In the final chapter, Winterset, a young man, now living in the "true" twentieth century history, enters the Colonial Service though it is a doomed institution with the Empire's colonies being ceaded to new independent nations in Africa. He meets his older self in 1956 in Africa and learns of the truth of time-travel. He helps his older self to escape from Africa amid the chaos, and returns to London, where the story ends with their last meeting many years later.

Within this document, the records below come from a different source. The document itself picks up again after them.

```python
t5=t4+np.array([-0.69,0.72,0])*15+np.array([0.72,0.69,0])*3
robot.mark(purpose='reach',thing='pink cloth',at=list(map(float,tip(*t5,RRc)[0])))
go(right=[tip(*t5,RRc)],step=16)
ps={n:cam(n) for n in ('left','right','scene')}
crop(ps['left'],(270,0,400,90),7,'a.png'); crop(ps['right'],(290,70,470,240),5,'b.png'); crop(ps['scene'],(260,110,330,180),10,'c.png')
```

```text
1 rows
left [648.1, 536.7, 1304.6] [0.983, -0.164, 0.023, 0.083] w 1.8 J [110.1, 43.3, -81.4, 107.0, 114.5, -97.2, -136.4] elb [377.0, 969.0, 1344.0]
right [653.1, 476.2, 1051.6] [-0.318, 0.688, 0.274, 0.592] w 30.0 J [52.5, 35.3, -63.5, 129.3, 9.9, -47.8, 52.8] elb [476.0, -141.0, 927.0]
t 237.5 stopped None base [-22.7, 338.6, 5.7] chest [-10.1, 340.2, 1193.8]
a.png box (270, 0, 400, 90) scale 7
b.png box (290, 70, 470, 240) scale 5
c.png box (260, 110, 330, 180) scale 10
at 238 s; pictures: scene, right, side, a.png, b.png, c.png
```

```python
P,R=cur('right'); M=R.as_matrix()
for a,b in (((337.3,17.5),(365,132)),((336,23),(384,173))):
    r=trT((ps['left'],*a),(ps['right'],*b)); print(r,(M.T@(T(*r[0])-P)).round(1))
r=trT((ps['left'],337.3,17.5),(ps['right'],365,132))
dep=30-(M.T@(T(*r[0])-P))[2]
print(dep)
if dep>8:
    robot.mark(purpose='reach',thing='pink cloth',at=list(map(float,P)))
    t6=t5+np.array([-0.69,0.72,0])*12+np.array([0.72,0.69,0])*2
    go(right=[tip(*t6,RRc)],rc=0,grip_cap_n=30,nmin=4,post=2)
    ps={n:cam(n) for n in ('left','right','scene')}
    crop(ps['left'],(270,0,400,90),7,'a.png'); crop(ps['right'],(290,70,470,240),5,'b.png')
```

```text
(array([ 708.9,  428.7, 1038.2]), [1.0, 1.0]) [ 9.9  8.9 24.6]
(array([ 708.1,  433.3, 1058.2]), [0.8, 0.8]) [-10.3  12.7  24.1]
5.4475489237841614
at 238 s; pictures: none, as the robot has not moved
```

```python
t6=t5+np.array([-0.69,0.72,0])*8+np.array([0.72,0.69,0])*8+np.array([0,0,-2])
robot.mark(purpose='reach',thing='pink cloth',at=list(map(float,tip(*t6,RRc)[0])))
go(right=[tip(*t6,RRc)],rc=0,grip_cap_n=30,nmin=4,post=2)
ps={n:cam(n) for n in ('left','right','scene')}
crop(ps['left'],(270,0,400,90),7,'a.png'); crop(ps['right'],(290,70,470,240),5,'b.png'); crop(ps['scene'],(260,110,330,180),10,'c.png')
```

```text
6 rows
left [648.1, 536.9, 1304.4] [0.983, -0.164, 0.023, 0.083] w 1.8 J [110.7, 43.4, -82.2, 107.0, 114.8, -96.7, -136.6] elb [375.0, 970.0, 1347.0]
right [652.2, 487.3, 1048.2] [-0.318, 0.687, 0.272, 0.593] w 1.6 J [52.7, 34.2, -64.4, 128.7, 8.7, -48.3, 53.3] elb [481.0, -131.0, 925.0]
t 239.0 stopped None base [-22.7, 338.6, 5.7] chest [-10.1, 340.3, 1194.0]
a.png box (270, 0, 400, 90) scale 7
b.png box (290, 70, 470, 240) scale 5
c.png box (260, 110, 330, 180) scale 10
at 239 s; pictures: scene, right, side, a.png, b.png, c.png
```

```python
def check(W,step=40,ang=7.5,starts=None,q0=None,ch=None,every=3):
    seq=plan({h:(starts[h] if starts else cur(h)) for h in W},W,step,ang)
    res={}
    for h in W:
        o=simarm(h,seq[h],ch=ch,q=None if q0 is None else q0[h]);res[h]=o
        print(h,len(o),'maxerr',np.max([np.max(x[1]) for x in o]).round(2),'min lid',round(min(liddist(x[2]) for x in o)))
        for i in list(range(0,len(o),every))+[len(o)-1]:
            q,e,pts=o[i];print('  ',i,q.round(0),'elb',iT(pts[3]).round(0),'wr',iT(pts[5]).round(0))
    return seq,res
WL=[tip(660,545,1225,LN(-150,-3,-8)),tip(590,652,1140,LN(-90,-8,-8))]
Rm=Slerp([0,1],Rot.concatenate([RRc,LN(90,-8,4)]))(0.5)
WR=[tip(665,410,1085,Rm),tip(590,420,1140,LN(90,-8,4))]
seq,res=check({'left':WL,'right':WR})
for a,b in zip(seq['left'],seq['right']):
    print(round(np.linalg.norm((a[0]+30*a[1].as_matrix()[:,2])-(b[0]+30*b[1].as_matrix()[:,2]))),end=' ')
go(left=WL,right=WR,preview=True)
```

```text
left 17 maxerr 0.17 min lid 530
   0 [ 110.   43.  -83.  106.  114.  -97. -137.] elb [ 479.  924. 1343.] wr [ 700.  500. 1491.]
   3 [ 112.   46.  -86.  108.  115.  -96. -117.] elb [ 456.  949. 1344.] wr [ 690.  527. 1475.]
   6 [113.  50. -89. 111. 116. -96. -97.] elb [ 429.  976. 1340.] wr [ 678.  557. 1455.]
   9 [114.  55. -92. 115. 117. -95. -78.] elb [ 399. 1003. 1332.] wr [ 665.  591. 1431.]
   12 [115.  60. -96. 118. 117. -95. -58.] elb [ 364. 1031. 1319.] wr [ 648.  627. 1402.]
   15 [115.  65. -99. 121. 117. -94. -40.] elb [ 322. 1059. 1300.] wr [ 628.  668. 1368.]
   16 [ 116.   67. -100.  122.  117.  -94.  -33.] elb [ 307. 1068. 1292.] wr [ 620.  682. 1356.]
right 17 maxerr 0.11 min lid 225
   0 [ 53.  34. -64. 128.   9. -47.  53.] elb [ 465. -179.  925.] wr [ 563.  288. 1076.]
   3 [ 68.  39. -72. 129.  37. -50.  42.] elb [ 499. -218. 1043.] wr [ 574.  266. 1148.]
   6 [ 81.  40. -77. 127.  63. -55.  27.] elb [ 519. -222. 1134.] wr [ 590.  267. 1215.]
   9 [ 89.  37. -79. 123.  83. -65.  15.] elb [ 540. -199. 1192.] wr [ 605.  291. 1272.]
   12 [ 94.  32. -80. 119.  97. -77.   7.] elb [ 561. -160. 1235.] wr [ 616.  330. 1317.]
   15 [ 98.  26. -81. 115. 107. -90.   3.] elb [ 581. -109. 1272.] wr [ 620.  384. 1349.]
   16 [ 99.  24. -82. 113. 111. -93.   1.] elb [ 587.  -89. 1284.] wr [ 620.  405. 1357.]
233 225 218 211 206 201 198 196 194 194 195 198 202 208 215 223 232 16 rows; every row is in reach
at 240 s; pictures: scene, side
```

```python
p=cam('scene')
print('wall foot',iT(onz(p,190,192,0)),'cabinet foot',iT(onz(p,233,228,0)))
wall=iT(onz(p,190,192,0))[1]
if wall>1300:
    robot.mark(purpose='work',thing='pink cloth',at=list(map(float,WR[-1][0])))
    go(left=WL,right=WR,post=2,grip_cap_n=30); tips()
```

Winterset notes in the Times newspaper "the sale of the single known example of the 1856 magenta British Guiana" stamp, known to have been owned in 1956 by the Otherhood, and Winterset states that he realises that time-travel means that all the narrative sequence of his story is still vulnerable to being re-written by time-travel.

Analysis

As noted[2] by critic Susan Young:

'Great Work of Time' has the same basic outline as Isaac Asimov's The End of Eternity - i.e. a secret society of well-meaning time travelers bent on remodeling history, and a young man recruited into the society in order to make a specific change that would bring this society itself into being. The details of what the time travelers do and where in time they operate are much different from those in Asimov's book. However, in both books, the society's operations come to a halt through the influence of people from the future, because the society's actions endanger the existence of the future.

Publication history

  • Novelty: Four Stories, 1989
  • The Great Work of Time, 1992, publisher: Spectra, ISBN 0-553-29319-2
  • Novelties & Souvenirs: Collected Short Fiction, 2004, publisher: Harper Perennial, ISBN 978-0-380-73106-0 [3]
  • A Science Fiction Omnibus, 2007, edited by Brian Aldiss, publisher: Penguin books, ISBN 978-0-14-118892-8

Awards

The story won the World Fantasy Award for Best Novella in 1990.[4]

References

  1. Horatian Ode upon Cromwell's Return from Ireland. A. Marvell. The Golden Treasury
  2. "Susan F. Young", "Well-Meaning Do-Gooders and Time-Travel Paradoxes" in Edward Bell (ed.) The Sociology of Science Fiction
  3. fantasicfiction.co.uk accessed: 3 October 2008
  4. World Fantasy Convention. "Award Winners and Nominees". Archived from the original on 1 December 2010. Retrieved 4 February 2011.